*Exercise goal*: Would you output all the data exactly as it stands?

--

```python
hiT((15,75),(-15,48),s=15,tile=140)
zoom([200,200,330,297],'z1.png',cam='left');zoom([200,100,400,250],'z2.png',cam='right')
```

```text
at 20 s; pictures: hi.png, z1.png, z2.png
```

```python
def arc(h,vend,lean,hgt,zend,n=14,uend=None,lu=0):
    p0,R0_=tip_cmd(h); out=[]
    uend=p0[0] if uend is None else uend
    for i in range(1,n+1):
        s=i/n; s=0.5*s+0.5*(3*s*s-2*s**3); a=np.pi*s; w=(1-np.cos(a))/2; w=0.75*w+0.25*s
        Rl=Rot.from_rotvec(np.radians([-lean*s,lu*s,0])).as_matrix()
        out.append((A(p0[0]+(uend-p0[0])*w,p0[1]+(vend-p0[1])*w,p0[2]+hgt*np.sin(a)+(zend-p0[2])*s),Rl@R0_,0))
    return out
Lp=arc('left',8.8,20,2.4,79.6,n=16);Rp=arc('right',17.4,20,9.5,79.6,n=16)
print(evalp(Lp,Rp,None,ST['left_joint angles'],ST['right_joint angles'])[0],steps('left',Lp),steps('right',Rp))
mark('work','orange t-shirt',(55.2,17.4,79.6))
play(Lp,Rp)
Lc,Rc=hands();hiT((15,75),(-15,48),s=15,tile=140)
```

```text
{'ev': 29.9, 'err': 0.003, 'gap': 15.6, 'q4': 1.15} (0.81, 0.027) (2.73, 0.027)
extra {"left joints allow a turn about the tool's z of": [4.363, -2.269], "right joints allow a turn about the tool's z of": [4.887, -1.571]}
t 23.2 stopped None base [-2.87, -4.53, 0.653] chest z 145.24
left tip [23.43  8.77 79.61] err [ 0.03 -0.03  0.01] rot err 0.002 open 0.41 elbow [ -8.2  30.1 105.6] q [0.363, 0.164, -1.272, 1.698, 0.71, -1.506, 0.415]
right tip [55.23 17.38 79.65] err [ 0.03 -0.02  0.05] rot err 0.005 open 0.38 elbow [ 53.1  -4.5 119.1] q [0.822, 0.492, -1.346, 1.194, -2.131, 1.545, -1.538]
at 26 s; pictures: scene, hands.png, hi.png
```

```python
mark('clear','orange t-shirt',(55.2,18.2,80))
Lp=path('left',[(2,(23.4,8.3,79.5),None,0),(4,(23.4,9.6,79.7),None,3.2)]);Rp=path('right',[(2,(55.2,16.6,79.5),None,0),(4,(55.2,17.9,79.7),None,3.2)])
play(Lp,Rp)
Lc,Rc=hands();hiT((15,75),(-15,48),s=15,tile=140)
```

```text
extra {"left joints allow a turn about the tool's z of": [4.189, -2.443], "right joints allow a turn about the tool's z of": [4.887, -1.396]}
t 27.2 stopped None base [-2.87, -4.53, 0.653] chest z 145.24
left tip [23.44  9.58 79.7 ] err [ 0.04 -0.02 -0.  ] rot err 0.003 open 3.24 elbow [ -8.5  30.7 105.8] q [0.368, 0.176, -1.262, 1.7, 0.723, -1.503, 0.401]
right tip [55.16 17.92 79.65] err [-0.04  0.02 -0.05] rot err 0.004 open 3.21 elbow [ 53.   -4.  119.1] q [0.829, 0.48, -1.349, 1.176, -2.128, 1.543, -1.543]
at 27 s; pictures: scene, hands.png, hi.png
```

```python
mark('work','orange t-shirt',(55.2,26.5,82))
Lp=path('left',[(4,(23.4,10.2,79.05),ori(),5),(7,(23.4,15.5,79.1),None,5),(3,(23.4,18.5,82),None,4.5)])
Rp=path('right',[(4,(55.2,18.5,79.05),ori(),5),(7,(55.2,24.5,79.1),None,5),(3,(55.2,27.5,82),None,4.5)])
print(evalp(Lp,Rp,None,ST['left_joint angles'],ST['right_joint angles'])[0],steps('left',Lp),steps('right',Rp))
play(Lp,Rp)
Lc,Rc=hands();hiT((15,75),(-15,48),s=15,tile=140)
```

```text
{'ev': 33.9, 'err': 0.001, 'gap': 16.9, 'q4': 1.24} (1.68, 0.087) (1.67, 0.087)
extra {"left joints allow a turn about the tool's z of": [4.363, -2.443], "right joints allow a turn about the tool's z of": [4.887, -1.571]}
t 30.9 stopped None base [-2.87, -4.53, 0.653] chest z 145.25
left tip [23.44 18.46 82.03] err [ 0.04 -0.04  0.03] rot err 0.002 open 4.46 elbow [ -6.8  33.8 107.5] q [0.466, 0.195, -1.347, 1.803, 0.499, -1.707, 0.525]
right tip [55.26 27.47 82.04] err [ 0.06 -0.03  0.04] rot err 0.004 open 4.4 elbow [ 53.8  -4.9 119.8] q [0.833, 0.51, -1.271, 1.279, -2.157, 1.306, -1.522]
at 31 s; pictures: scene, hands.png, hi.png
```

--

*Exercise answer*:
```python
hiT((15,75),(-15,48),s=15,tile=140)
zoom([200,200,330,297],'z1.png',cam='left');zoom([200,100,400,250],'z2.png',cam='right')
```

```text
at 20 s; pictures: hi.png, z1.png, z2.png
```

```python
def arc(h,vend,lean,hgt,zend,n=14,uend=None,lu=0):
    p0,R0_=tip_cmd(h); out=[]
    uend=p0[0] if uend is None else uend
    for i in range(1,n+1):
        s=i/n; s=0.5*s+0.5*(3*s*s-2*s**3); a=np.pi*s; w=(1-np.cos(a))/2; w=0.75*w+0.25*s
        Rl=Rot.from_rotvec(np.radians([-lean*s,lu*s,0])).as_matrix()
        out.append((A(p0[0]+(uend-p0[0])*w,p0[1]+(vend-p0[1])*w,p0[2]+hgt*np.sin(a)+(zend-p0[2])*s),Rl@R0_,0))
    return out
Lp=arc('left',8.8,20,2.4,79.6,n=16);Rp=arc('right',17.4,20,9.5,79.6,n=16)
print(evalp(Lp,Rp,None,ST['left_joint angles'],ST['right_joint angles'])[0],steps('left',Lp),steps('right',Rp))
mark('work','orange t-shirt',(55.2,17.4,79.6))
play(Lp,Rp)
Lc,Rc=hands();hiT((15,75),(-15,48),s=15,tile=140)
```

```text
{'ev': 29.9, 'err': 0.003, 'gap': 15.6, 'q4': 1.15} (0.81, 0.027) (2.73, 0.027)
extra {"left joints allow a turn about the tool's z of": [4.363, -2.269], "right joints allow a turn about the tool's z of": [4.887, -1.571]}
t 23.2 stopped None base [-2.87, -4.53, 0.653] chest z 145.24
left tip [23.43  8.77 79.61] err [ 0.03 -0.03  0.01] rot err 0.002 open 0.41 elbow [ -8.2  30.1 105.6] q [0.363, 0.164, -1.272, 1.698, 0.71, -1.506, 0.415]
right tip [55.23 17.38 79.65] err [ 0.03 -0.02  0.05] rot err 0.005 open 0.38 elbow [ 53.1  -4.5 119.1] q [0.822, 0.492, -1.346, 1.194, -2.131, 1.545, -1.538]
at 26 s; pictures: scene, hands.png, hi.png
```

```python
mark('clear','orange t-shirt',(55.2,18.2,80))
Lp=path('left',[(2,(23.4,8.3,79.5),None,0),(4,(23.4,9.6,79.7),None,3.2)]);Rp=path('right',[(2,(55.2,16.6,79.5),None,0),(4,(55.2,17.9,79.7),None,3.2)])
play(Lp,Rp)
Lc,Rc=hands();hiT((15,75),(-15,48),s=15,tile=140)
```

```text
extra {"left joints allow a turn about the tool's z of": [4.189, -2.443], "right joints allow a turn about the tool's z of": [4.887, -1.396]}
t 27.2 stopped None base [-2.87, -4.53, 0.653] chest z 145.24
left tip [23.44  9.58 79.7 ] err [ 0.04 -0.02 -0.  ] rot err 0.003 open 3.24 elbow [ -8.5  30.7 105.8] q [0.368, 0.176, -1.262, 1.7, 0.723, -1.503, 0.401]
right tip [55.16 17.92 79.65] err [-0.04  0.02 -0.05] rot err 0.004 open 3.21 elbow [ 53.   -4.  119.1] q [0.829, 0.48, -1.349, 1.176, -2.128, 1.543, -1.543]
at 27 s; pictures: scene, hands.png, hi.png
```

```python
mark('work','orange t-shirt',(55.2,26.5,82))
Lp=path('left',[(4,(23.4,10.2,79.05),ori(),5),(7,(23.4,15.5,79.1),None,5),(3,(23.4,18.5,82),None,4.5)])
Rp=path('right',[(4,(55.2,18.5,79.05),ori(),5),(7,(55.2,24.5,79.1),None,5),(3,(55.2,27.5,82),None,4.5)])
print(evalp(Lp,Rp,None,ST['left_joint angles'],ST['right_joint angles'])[0],steps('left',Lp),steps('right',Rp))
play(Lp,Rp)
Lc,Rc=hands();hiT((15,75),(-15,48),s=15,tile=140)
```

```text
{'ev': 33.9, 'err': 0.001, 'gap': 16.9, 'q4': 1.24} (1.68, 0.087) (1.67, 0.087)
extra {"left joints allow a turn about the tool's z of": [4.363, -2.443], "right joints allow a turn about the tool's z of": [4.887, -1.571]}
t 30.9 stopped None base [-2.87, -4.53, 0.653] chest z 145.25
left tip [23.44 18.46 82.03] err [ 0.04 -0.04  0.03] rot err 0.002 open 4.46 elbow [ -6.8  33.8 107.5] q [0.466, 0.195, -1.347, 1.803, 0.499, -1.707, 0.525]
right tip [55.26 27.47 82.04] err [ 0.06 -0.03  0.04] rot err 0.004 open 4.4 elbow [ 53.8  -4.9 119.8] q [0.833, 0.51, -1.271, 1.279, -2.157, 1.306, -1.522]
at 31 s; pictures: scene, hands.png, hi.png
```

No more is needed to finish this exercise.